Greece and the circus of crisis

By July 8, 2015
(Capture courtesy AMG International)

(Capture courtesy AMG International)

Greece (MNN) — There’s never a good time for a crisis, but the Greek fiscal crisis comes at a terrible time. Tasos Ioannidis with AMG International explains, “It’s peak tourist season. You have literally hundreds of thousands of tourists who are in the country right now who also have to be fed.”

Tourism companies say people are cancelling vacations either because they don’t want to get stranded in Greece, or because they can’t get money out of the banks to pay for the vacations. Plus, Ioannidis says the food supply chain has been tightened considerably with the capital controls imposed on Greek banks. “Because Greek companies cannot make payments to suppliers, they cannot import stuff,” he says, which means provisions aren’t coming in to replace what’s been consumed either.

It’s just one more anecdotal situation illustrating how recovery from Greece’s financial disaster will take much longer than anticipated. Basic economics involving supply and demand don’t work anymore. “Because there are capital controls in the country, there is a very lengthy process that takes several days for companies to get permission from the bank of Greece to send money abroad so that suppliers can ship stuff to Greece.” Money paid for goods is at risk of confiscation to pay the IMF debt on which Greece defaulted.

(Capture courtesy AMG International)

(Capture courtesy AMG International)

For the next couple of days, says Ioannidis, “Merchants are reporting that they have things that can be supplied until the end of the week. But starting next week, they will be dealing with shortages.”

The longer the banks stay closed, the more exponential the damage. Even with just a few days of closure, “There is going to be a long term effect that is going to mean probably hundreds of thousands of layoffs in the private sector because of this. Companies cannot function with the capital controls that are in place.”

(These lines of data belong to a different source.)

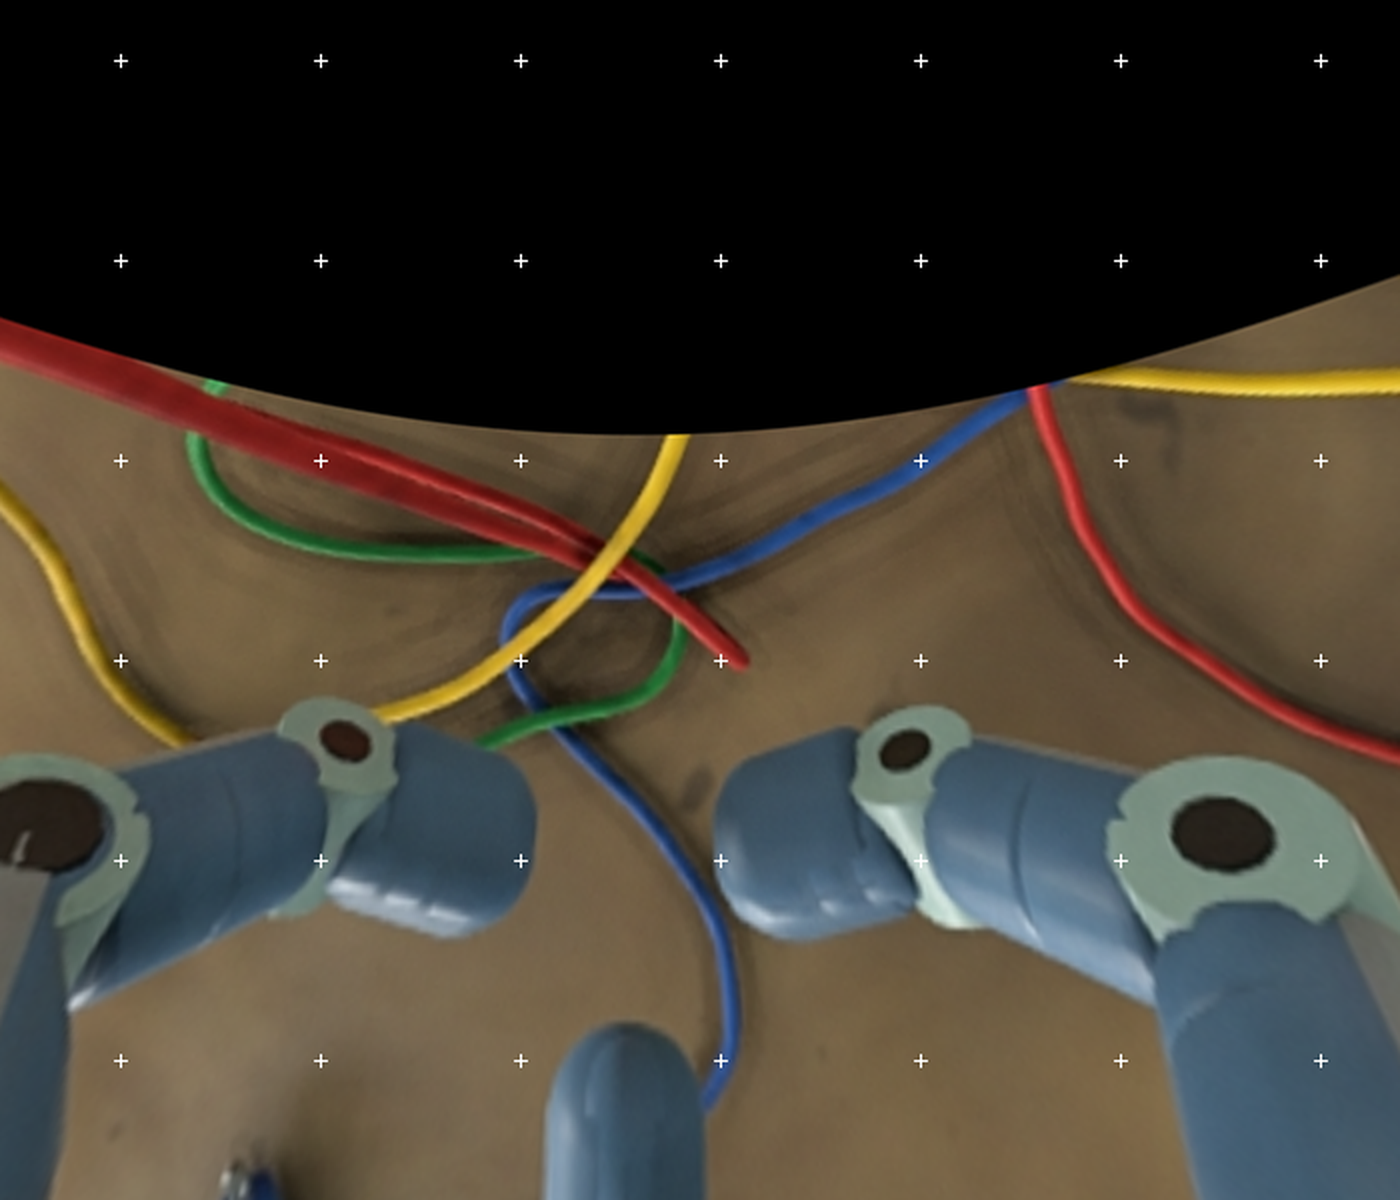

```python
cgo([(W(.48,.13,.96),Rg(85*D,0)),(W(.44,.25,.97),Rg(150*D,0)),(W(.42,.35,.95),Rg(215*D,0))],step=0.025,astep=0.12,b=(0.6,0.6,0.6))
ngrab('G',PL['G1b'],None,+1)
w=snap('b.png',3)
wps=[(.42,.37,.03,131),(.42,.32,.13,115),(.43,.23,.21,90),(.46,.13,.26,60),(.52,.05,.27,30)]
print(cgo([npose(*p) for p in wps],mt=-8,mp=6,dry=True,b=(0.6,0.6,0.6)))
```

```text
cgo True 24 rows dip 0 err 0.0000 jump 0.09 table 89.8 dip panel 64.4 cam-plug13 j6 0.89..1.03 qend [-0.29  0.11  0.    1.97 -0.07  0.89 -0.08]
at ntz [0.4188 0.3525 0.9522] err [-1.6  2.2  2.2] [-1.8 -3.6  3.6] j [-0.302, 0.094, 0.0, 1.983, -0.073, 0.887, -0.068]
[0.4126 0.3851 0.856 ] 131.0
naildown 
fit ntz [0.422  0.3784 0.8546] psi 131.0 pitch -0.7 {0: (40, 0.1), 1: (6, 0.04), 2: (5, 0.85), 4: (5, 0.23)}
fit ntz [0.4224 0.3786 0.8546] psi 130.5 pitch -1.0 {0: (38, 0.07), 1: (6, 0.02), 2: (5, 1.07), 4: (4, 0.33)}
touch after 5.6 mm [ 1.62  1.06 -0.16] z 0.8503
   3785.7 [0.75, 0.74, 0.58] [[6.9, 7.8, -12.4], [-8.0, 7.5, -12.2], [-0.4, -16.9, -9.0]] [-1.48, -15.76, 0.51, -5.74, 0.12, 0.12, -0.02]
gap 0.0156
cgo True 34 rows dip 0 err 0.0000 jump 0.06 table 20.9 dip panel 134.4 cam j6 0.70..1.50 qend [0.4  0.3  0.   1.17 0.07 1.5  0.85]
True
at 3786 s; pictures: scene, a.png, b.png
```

The layoffs will only magnify the hole left by the next domino to fall, setting into motion a vicious cycle, Ioannidis adds. “The prediction is that regardless of what happens with the banks, or how quickly they open, because it is likely that the capital controls will remain in place for a while, there will be a lot of job losses in the private sectors. That means less tax revenue for the government.”

With each day the economy is on hold, the damage worsens. When Greece started the bailout process in January, there was a trade funding gap of a billion. In the five months that followed, the gap grew to eight billion euros. Today, worsened by the capital controls, the gap has widened to 12 billion. How do you recover from that? The short answer is: you don’t. “Under the best-case scenario–let’s say there is an agreement tonight: it’s going to be years before things recover from where we started back in January,” explains Ioannidis.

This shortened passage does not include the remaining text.